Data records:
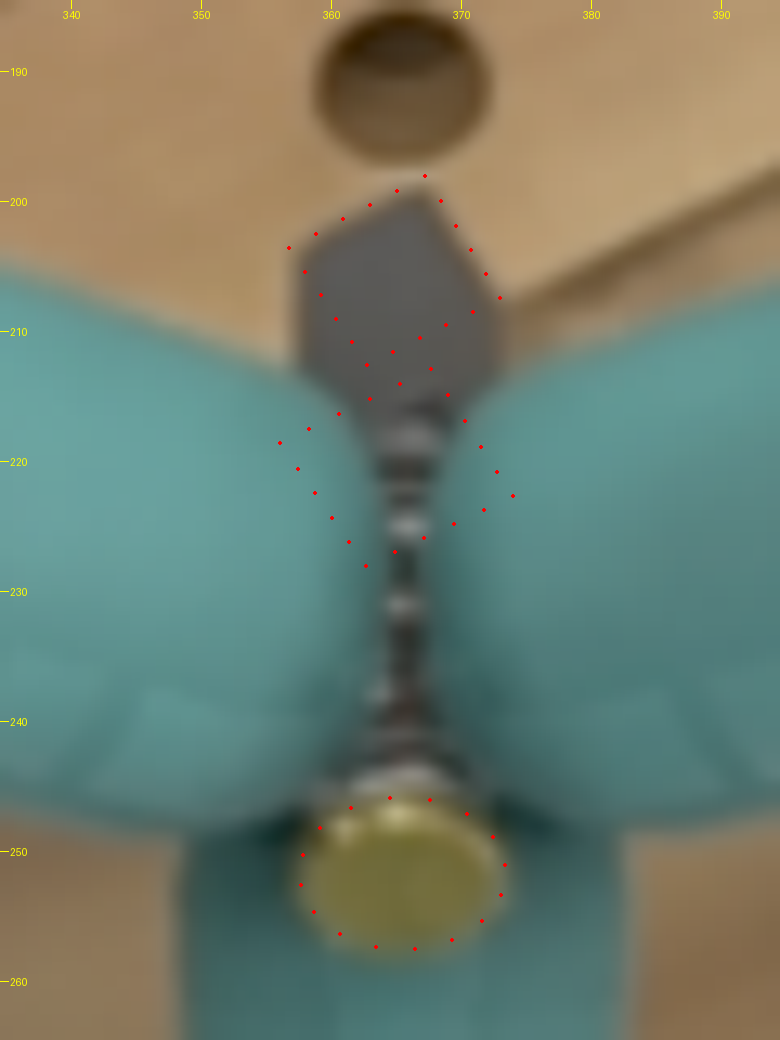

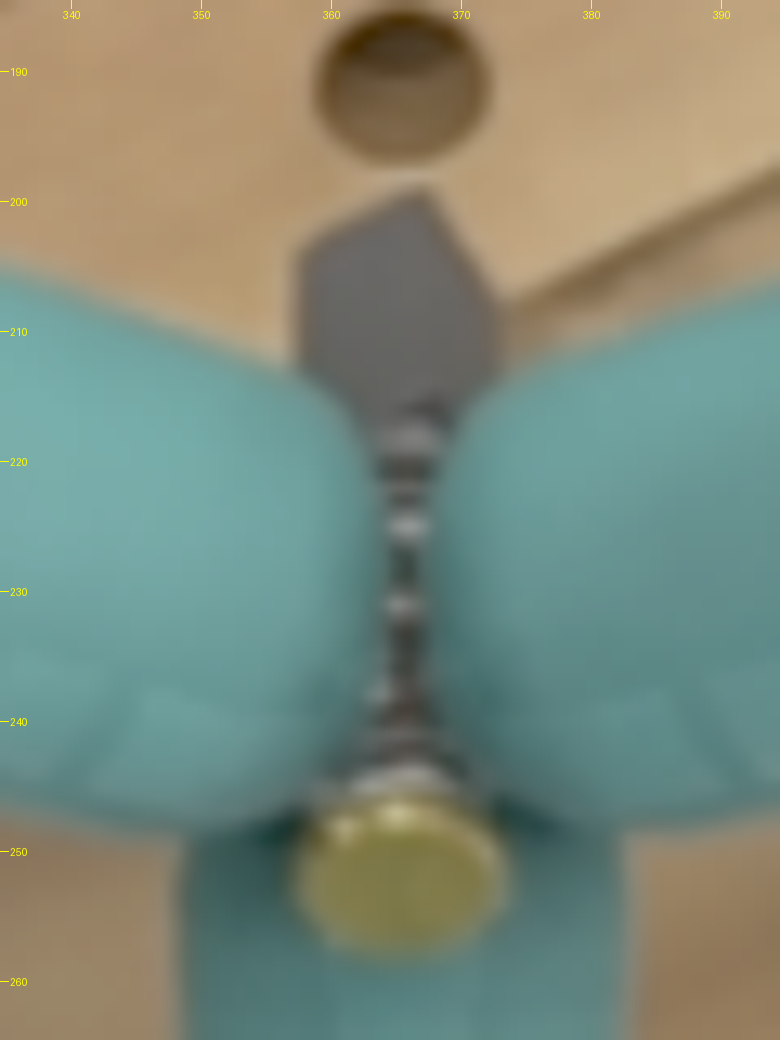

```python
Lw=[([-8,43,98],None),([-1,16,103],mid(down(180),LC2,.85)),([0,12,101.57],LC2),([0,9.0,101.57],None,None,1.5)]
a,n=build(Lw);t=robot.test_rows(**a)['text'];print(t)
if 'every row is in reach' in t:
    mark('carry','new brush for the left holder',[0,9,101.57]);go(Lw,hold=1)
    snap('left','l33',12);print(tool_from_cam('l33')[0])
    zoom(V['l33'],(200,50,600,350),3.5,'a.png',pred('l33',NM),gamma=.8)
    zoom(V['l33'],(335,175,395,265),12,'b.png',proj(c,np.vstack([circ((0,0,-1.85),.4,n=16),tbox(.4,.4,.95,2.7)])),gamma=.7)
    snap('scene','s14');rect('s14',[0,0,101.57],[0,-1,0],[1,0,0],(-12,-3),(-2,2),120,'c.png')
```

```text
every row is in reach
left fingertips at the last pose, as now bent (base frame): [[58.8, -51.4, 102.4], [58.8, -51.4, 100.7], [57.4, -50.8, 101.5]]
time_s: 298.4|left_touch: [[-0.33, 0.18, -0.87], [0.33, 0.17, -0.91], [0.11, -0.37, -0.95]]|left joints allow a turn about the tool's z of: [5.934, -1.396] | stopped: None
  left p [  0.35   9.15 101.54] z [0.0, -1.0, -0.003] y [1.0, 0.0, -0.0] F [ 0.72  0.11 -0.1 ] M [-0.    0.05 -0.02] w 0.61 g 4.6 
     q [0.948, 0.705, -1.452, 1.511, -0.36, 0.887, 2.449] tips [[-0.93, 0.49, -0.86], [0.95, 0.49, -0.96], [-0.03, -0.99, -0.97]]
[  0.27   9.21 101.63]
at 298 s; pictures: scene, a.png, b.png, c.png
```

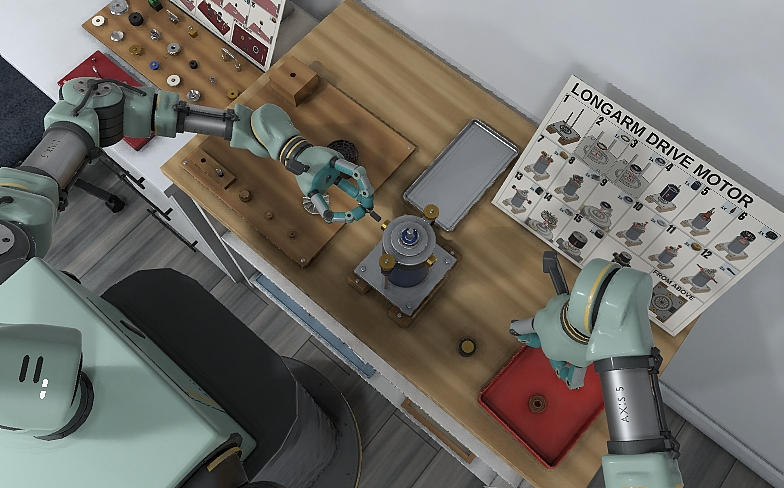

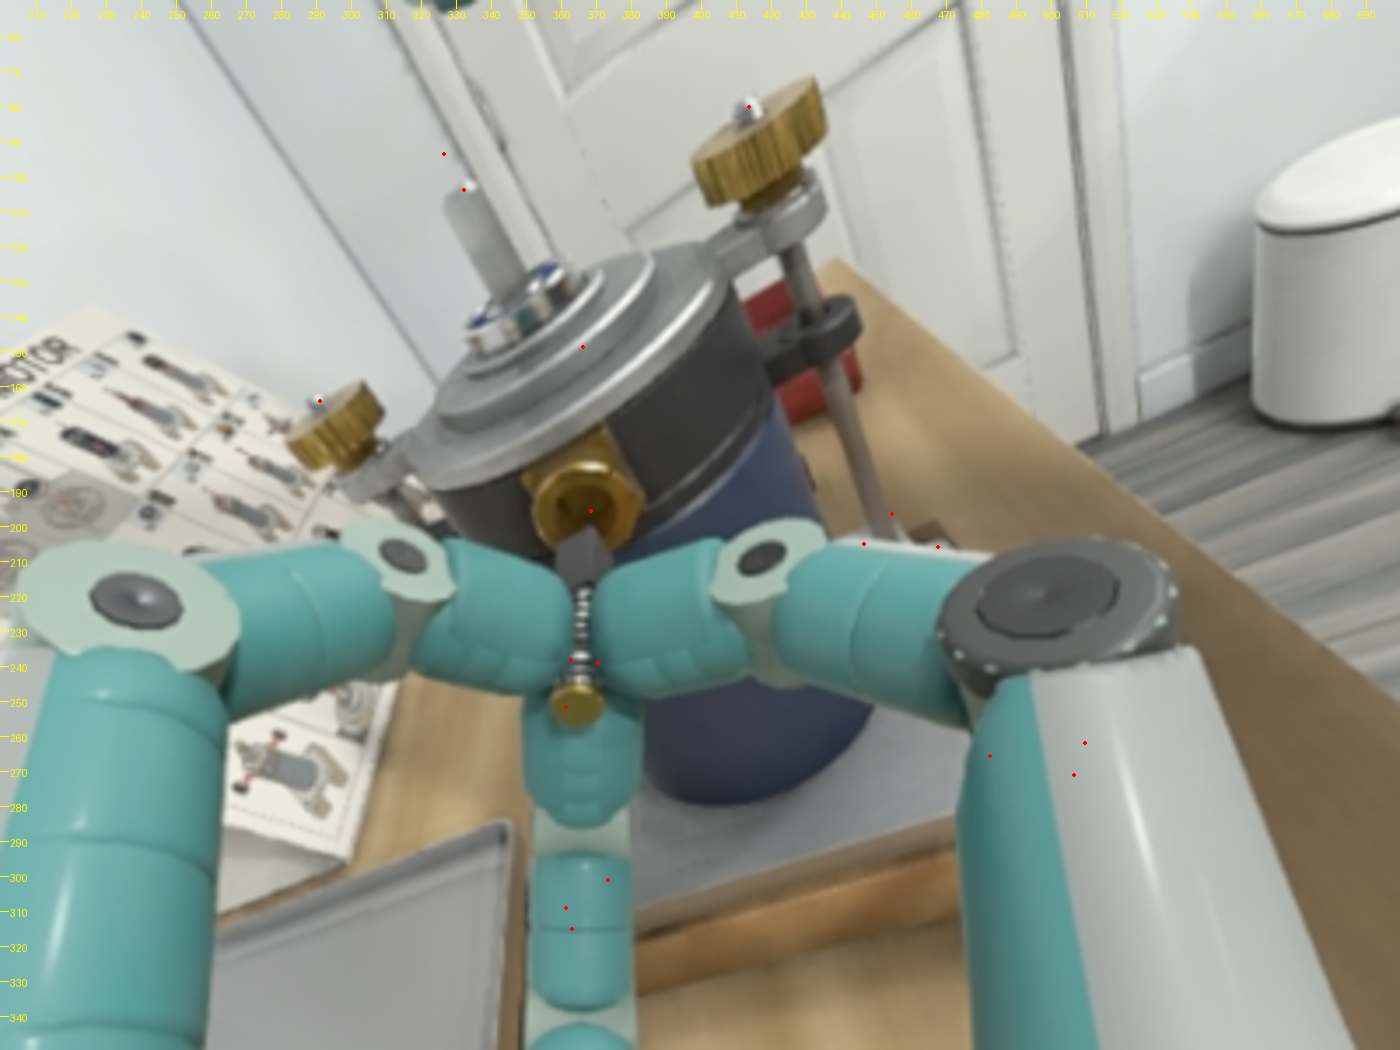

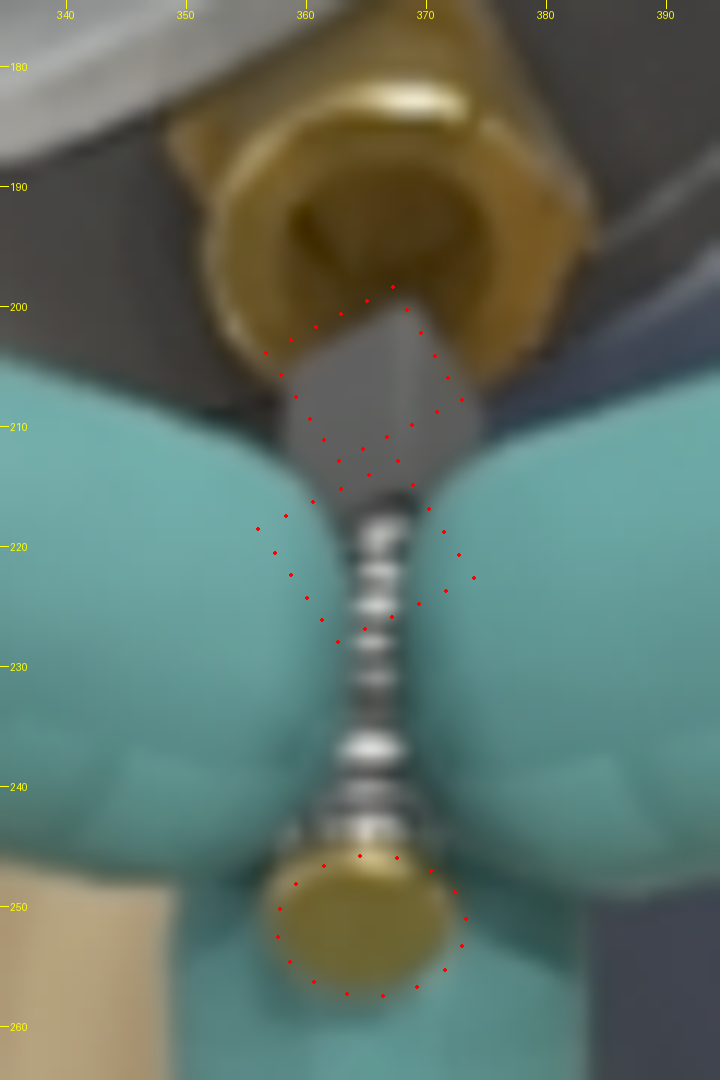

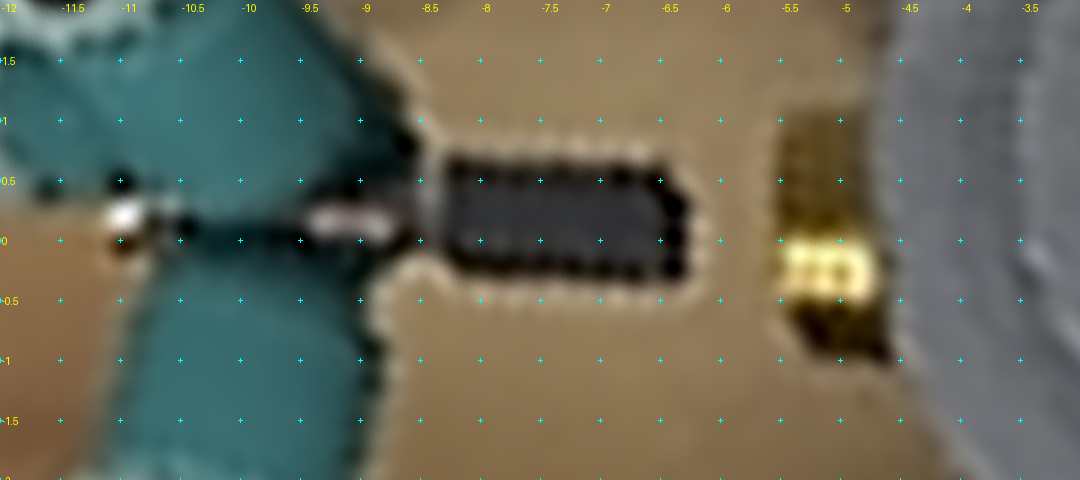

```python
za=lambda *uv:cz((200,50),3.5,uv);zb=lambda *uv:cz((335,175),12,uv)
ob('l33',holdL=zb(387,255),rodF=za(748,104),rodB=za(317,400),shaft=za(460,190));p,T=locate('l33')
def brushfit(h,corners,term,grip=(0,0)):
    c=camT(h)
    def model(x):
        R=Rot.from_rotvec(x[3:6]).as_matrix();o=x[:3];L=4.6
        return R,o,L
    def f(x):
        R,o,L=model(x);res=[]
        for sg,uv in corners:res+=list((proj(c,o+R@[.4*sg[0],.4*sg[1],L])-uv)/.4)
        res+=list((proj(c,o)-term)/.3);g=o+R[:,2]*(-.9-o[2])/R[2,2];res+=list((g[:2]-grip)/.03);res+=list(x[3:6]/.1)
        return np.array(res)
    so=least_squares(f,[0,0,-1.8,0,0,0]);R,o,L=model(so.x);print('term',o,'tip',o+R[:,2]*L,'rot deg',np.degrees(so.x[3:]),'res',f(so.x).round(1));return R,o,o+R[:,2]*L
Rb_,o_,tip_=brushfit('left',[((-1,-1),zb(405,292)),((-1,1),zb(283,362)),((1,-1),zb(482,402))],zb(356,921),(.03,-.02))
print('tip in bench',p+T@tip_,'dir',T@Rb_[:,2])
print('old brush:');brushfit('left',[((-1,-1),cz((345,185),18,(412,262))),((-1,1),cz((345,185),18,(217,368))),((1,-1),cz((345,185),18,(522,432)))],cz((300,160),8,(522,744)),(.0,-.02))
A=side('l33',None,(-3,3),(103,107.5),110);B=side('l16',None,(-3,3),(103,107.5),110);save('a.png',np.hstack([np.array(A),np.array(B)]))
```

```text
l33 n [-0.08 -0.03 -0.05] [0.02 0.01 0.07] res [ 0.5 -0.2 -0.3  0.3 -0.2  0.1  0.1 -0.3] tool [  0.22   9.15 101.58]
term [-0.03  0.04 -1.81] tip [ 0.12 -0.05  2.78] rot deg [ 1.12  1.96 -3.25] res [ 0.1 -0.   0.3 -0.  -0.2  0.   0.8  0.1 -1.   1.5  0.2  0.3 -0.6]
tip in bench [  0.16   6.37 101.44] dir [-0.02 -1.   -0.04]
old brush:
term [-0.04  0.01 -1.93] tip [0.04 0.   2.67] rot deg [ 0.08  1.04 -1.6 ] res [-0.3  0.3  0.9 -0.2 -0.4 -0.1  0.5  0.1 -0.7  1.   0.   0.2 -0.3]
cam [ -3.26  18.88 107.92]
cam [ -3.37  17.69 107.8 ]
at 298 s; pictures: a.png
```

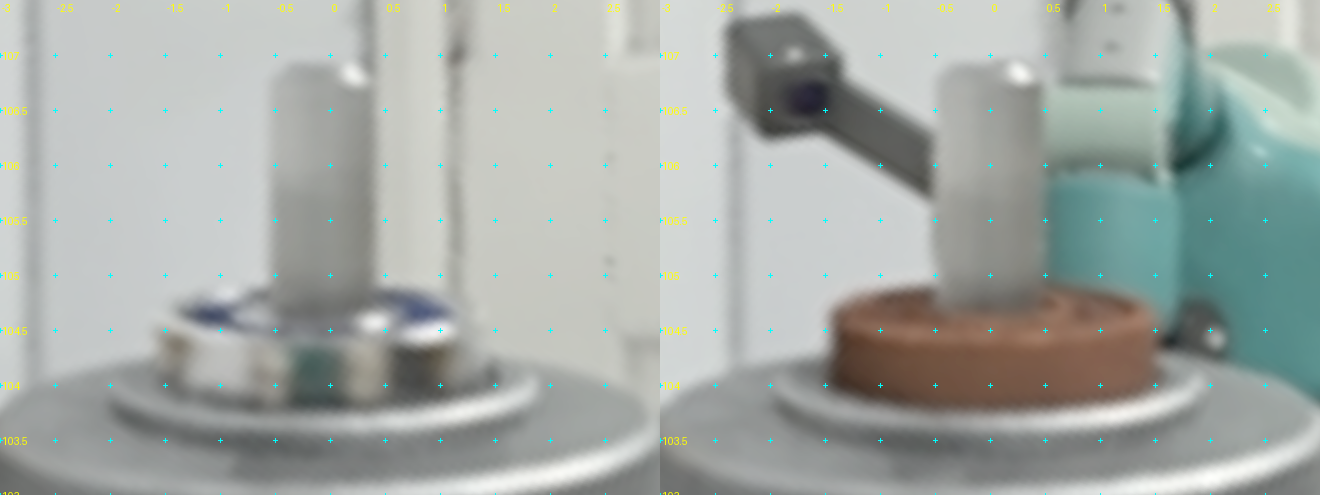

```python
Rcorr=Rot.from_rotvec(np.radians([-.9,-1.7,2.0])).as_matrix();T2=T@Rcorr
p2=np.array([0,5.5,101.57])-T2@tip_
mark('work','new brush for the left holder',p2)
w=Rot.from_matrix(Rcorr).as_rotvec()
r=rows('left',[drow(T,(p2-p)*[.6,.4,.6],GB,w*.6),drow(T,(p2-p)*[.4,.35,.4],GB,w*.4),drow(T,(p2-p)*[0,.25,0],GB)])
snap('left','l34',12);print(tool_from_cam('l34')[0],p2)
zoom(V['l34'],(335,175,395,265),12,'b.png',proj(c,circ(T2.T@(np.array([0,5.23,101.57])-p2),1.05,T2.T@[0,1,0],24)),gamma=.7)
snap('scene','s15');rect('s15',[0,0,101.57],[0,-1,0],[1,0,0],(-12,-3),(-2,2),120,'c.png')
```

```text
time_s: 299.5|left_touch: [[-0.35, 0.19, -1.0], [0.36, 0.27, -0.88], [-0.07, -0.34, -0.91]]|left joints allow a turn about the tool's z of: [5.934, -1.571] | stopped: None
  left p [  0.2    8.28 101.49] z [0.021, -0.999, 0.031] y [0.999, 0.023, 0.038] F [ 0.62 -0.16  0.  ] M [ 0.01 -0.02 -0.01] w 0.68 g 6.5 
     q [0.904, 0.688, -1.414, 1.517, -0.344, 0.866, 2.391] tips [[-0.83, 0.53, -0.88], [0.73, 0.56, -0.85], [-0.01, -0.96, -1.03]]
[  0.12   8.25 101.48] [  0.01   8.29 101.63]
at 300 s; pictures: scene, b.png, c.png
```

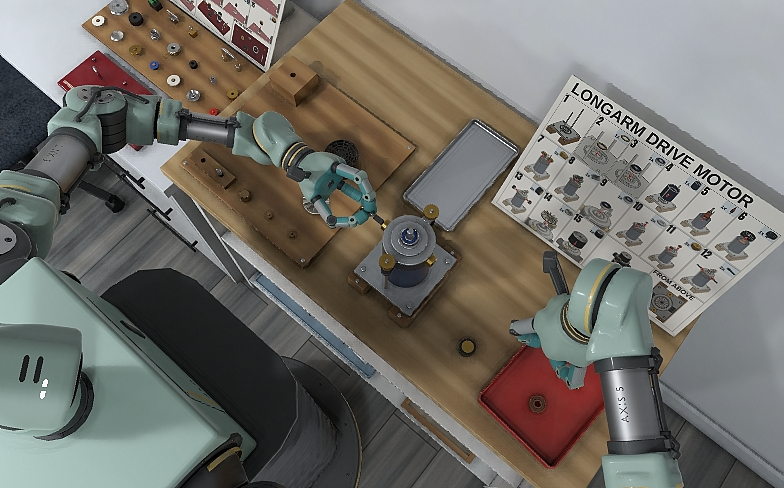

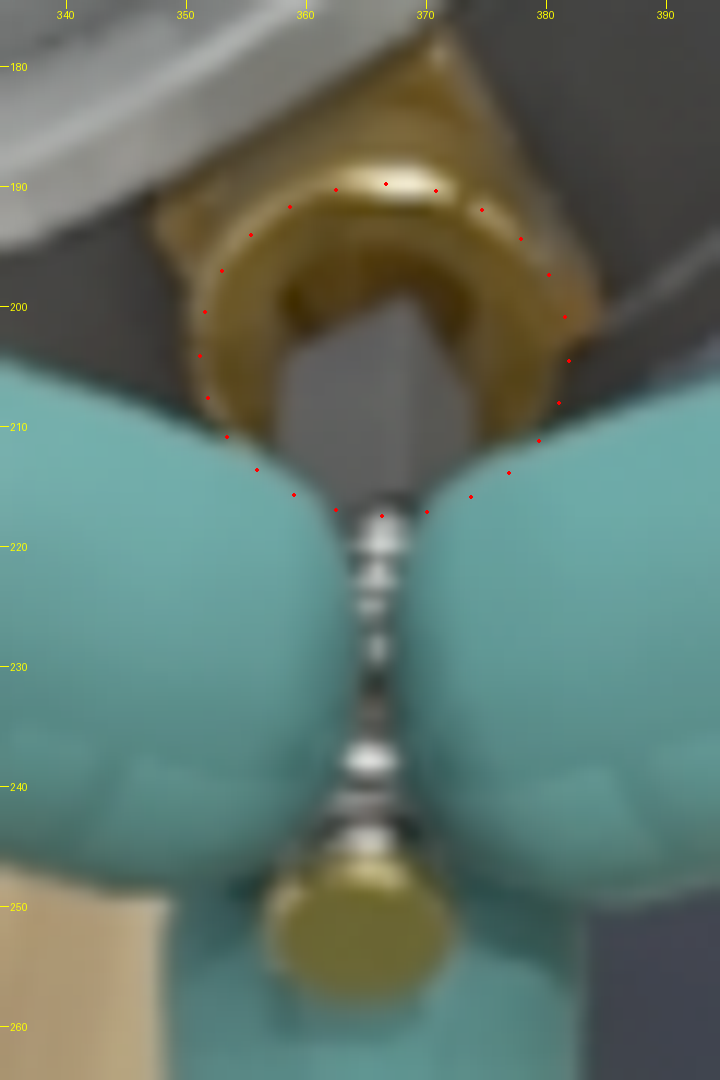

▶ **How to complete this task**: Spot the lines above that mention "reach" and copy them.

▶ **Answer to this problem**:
if 'every row is in reach' in t:
every row is in reach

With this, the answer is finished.